Of note: The city raised the minimum wage from $16.99 to $18.07 in July — the largest increase in eight years.
- Minimum wage for food workers in California will also increase to $20 per hour starting in April under legislation signed into law in September.
Driving the news: Restaurants' costs are up in part because of inflation, and consumers are often reluctant to pay higher prices because they're also getting hit with higher costs elsewhere.
- Discretionary spending on dining out is often the first thing to go when times get a little tougher — and tips may be shrinking, especially amid a growing sense of "tipping fatigue."
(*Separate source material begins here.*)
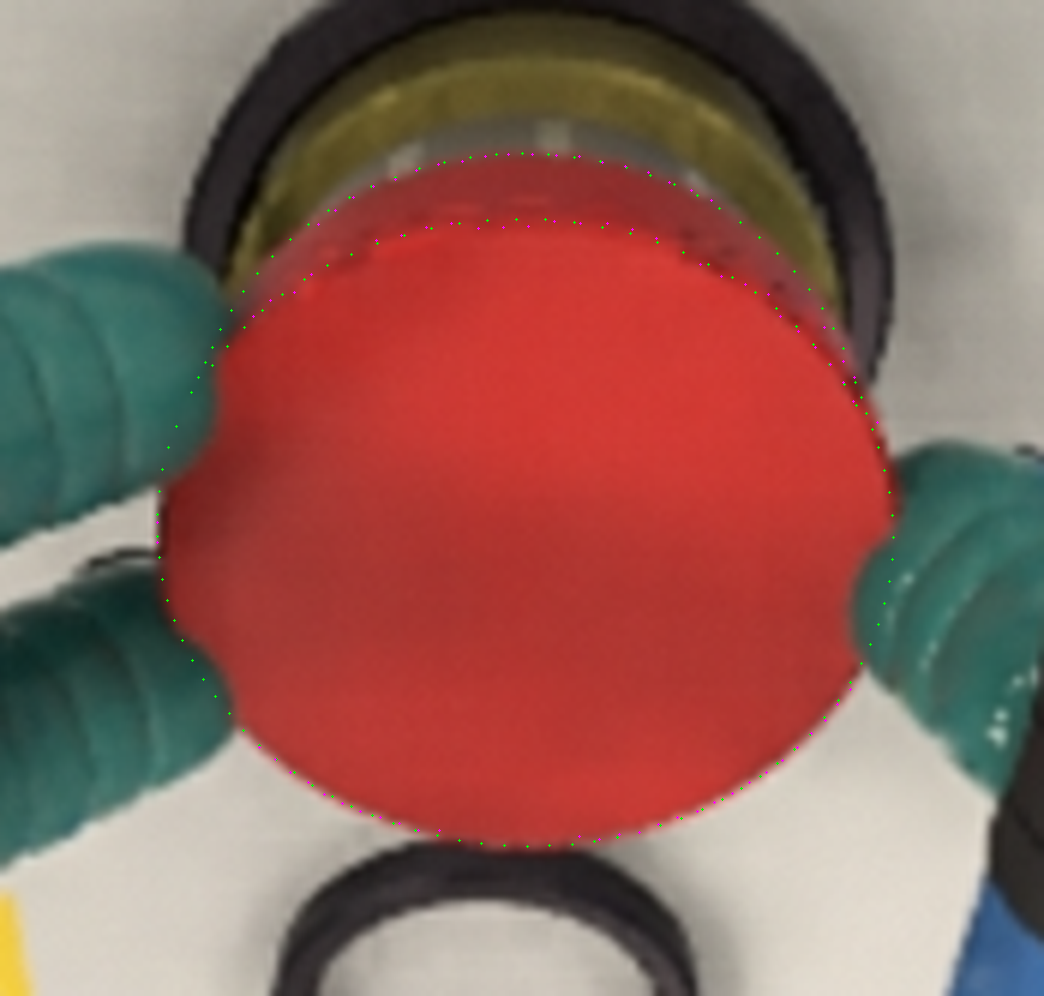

Be smart: Wage growth is best considered alongside inflation, which was 3.2% in October. If your salary didn't increase beyond that, your wage didn't really grow at all.
- Of course, everybody experiences inflation differently.
Between the lines: Some of what's happening here is also being driven by the fact that most of America's downtowns still haven't fully recovered from the pandemic — meaning there are fewer people visiting bars and restaurants in many cities, and thus fewer bills and tips.